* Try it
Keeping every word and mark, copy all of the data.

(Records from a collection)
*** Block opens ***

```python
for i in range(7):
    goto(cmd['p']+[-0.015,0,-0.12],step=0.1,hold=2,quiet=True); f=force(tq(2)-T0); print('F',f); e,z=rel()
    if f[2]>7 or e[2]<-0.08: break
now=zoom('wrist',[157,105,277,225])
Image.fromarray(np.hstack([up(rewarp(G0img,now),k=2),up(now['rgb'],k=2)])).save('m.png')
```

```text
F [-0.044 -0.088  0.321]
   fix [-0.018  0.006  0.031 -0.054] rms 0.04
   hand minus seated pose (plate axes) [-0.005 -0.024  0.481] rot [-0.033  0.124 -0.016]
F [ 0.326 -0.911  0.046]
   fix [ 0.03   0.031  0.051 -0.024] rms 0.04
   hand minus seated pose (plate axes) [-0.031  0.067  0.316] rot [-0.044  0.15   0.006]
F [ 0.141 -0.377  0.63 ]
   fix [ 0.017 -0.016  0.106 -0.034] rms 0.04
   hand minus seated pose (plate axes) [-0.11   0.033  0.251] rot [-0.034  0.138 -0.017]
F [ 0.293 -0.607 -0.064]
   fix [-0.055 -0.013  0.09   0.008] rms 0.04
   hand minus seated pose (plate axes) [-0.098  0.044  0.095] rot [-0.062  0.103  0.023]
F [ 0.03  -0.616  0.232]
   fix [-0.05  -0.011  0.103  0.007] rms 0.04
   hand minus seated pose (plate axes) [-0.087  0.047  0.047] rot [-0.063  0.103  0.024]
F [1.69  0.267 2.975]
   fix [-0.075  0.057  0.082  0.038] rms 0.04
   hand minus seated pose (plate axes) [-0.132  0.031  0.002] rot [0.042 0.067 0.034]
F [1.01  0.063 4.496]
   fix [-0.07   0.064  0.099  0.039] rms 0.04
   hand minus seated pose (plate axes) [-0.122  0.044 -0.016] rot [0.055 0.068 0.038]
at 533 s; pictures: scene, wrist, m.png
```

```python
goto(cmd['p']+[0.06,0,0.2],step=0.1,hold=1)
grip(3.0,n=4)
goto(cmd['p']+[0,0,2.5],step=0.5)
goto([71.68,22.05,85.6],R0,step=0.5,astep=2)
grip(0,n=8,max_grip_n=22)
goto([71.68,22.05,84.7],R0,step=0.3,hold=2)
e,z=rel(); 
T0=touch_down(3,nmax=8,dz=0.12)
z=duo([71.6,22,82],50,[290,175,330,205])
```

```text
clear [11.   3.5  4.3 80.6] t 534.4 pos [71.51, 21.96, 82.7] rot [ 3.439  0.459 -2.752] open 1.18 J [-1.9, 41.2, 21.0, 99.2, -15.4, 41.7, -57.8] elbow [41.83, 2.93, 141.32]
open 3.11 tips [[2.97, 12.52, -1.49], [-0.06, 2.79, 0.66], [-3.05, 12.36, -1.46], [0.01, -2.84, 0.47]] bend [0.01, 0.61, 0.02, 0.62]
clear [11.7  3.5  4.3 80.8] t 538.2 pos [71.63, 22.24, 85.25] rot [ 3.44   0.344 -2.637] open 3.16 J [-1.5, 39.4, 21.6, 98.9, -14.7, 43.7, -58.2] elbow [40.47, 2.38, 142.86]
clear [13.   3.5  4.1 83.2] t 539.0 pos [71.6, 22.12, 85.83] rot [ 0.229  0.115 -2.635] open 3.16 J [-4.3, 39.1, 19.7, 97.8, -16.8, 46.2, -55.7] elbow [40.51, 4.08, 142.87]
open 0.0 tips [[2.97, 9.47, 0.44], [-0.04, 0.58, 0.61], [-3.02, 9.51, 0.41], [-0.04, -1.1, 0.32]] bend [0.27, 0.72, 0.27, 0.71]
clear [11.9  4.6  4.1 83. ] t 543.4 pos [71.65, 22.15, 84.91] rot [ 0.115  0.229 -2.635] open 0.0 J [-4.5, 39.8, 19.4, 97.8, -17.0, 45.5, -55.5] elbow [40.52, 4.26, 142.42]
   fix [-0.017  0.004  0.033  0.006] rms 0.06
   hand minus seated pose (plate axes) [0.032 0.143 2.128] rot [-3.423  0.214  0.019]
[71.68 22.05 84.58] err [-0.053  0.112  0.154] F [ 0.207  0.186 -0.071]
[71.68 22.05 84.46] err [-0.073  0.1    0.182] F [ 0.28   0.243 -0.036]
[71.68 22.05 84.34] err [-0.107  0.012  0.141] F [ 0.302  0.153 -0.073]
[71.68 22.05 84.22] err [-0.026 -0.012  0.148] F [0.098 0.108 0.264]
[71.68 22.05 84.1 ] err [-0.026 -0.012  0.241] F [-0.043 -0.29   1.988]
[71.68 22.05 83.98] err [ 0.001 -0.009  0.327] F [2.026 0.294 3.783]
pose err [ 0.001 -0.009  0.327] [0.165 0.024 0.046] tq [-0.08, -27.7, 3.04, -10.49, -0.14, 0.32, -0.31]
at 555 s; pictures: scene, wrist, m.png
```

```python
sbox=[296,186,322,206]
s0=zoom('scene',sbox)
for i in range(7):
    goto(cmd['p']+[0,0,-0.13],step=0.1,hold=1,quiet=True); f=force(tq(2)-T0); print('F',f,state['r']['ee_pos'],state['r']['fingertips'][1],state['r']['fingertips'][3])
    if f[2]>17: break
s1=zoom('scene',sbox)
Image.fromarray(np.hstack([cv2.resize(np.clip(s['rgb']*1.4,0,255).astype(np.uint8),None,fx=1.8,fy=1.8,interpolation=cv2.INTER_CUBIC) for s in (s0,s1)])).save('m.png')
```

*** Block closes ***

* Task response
```python
for i in range(7):
    goto(cmd['p']+[-0.015,0,-0.12],step=0.1,hold=2,quiet=True); f=force(tq(2)-T0); print('F',f); e,z=rel()
    if f[2]>7 or e[2]<-0.08: break
now=zoom('wrist',[157,105,277,225])
Image.fromarray(np.hstack([up(rewarp(G0img,now),k=2),up(now['rgb'],k=2)])).save('m.png')
```

```text
F [-0.044 -0.088  0.321]
   fix [-0.018  0.006  0.031 -0.054] rms 0.04
   hand minus seated pose (plate axes) [-0.005 -0.024  0.481] rot [-0.033  0.124 -0.016]
F [ 0.326 -0.911  0.046]
   fix [ 0.03   0.031  0.051 -0.024] rms 0.04
   hand minus seated pose (plate axes) [-0.031  0.067  0.316] rot [-0.044  0.15   0.006]
F [ 0.141 -0.377  0.63 ]
   fix [ 0.017 -0.016  0.106 -0.034] rms 0.04
   hand minus seated pose (plate axes) [-0.11   0.033  0.251] rot [-0.034  0.138 -0.017]
F [ 0.293 -0.607 -0.064]
   fix [-0.055 -0.013  0.09   0.008] rms 0.04
   hand minus seated pose (plate axes) [-0.098  0.044  0.095] rot [-0.062  0.103  0.023]
F [ 0.03  -0.616  0.232]
   fix [-0.05  -0.011  0.103  0.007] rms 0.04
   hand minus seated pose (plate axes) [-0.087  0.047  0.047] rot [-0.063  0.103  0.024]
F [1.69  0.267 2.975]
   fix [-0.075  0.057  0.082  0.038] rms 0.04
   hand minus seated pose (plate axes) [-0.132  0.031  0.002] rot [0.042 0.067 0.034]
F [1.01  0.063 4.496]
   fix [-0.07   0.064  0.099  0.039] rms 0.04
   hand minus seated pose (plate axes) [-0.122  0.044 -0.016] rot [0.055 0.068 0.038]
at 533 s; pictures: scene, wrist, m.png
```

```python
goto(cmd['p']+[0.06,0,0.2],step=0.1,hold=1)
grip(3.0,n=4)
goto(cmd['p']+[0,0,2.5],step=0.5)
goto([71.68,22.05,85.6],R0,step=0.5,astep=2)
grip(0,n=8,max_grip_n=22)
goto([71.68,22.05,84.7],R0,step=0.3,hold=2)
e,z=rel(); 
T0=touch_down(3,nmax=8,dz=0.12)
z=duo([71.6,22,82],50,[290,175,330,205])
```

```text
clear [11.   3.5  4.3 80.6] t 534.4 pos [71.51, 21.96, 82.7] rot [ 3.439  0.459 -2.752] open 1.18 J [-1.9, 41.2, 21.0, 99.2, -15.4, 41.7, -57.8] elbow [41.83, 2.93, 141.32]
open 3.11 tips [[2.97, 12.52, -1.49], [-0.06, 2.79, 0.66], [-3.05, 12.36, -1.46], [0.01, -2.84, 0.47]] bend [0.01, 0.61, 0.02, 0.62]
clear [11.7  3.5  4.3 80.8] t 538.2 pos [71.63, 22.24, 85.25] rot [ 3.44   0.344 -2.637] open 3.16 J [-1.5, 39.4, 21.6, 98.9, -14.7, 43.7, -58.2] elbow [40.47, 2.38, 142.86]
clear [13.   3.5  4.1 83.2] t 539.0 pos [71.6, 22.12, 85.83] rot [ 0.229  0.115 -2.635] open 3.16 J [-4.3, 39.1, 19.7, 97.8, -16.8, 46.2, -55.7] elbow [40.51, 4.08, 142.87]
open 0.0 tips [[2.97, 9.47, 0.44], [-0.04, 0.58, 0.61], [-3.02, 9.51, 0.41], [-0.04, -1.1, 0.32]] bend [0.27, 0.72, 0.27, 0.71]
clear [11.9  4.6  4.1 83. ] t 543.4 pos [71.65, 22.15, 84.91] rot [ 0.115  0.229 -2.635] open 0.0 J [-4.5, 39.8, 19.4, 97.8, -17.0, 45.5, -55.5] elbow [40.52, 4.26, 142.42]
   fix [-0.017  0.004  0.033  0.006] rms 0.06
   hand minus seated pose (plate axes) [0.032 0.143 2.128] rot [-3.423  0.214  0.019]
[71.68 22.05 84.58] err [-0.053  0.112  0.154] F [ 0.207  0.186 -0.071]
[71.68 22.05 84.46] err [-0.073  0.1    0.182] F [ 0.28   0.243 -0.036]
[71.68 22.05 84.34] err [-0.107  0.012  0.141] F [ 0.302  0.153 -0.073]
[71.68 22.05 84.22] err [-0.026 -0.012  0.148] F [0.098 0.108 0.264]
[71.68 22.05 84.1 ] err [-0.026 -0.012  0.241] F [-0.043 -0.29   1.988]
[71.68 22.05 83.98] err [ 0.001 -0.009  0.327] F [2.026 0.294 3.783]
pose err [ 0.001 -0.009  0.327] [0.165 0.024 0.046] tq [-0.08, -27.7, 3.04, -10.49, -0.14, 0.32, -0.31]
at 555 s; pictures: scene, wrist, m.png
```

```python
sbox=[296,186,322,206]
s0=zoom('scene',sbox)
for i in range(7):
    goto(cmd['p']+[0,0,-0.13],step=0.1,hold=1,quiet=True); f=force(tq(2)-T0); print('F',f,state['r']['ee_pos'],state['r']['fingertips'][1],state['r']['fingertips'][3])
    if f[2]>17: break
s1=zoom('scene',sbox)
Image.fromarray(np.hstack([cv2.resize(np.clip(s['rgb']*1.4,0,255).astype(np.uint8),None,fx=1.8,fy=1.8,interpolation=cv2.INTER_CUBIC) for s in (s0,s1)])).save('m.png')
```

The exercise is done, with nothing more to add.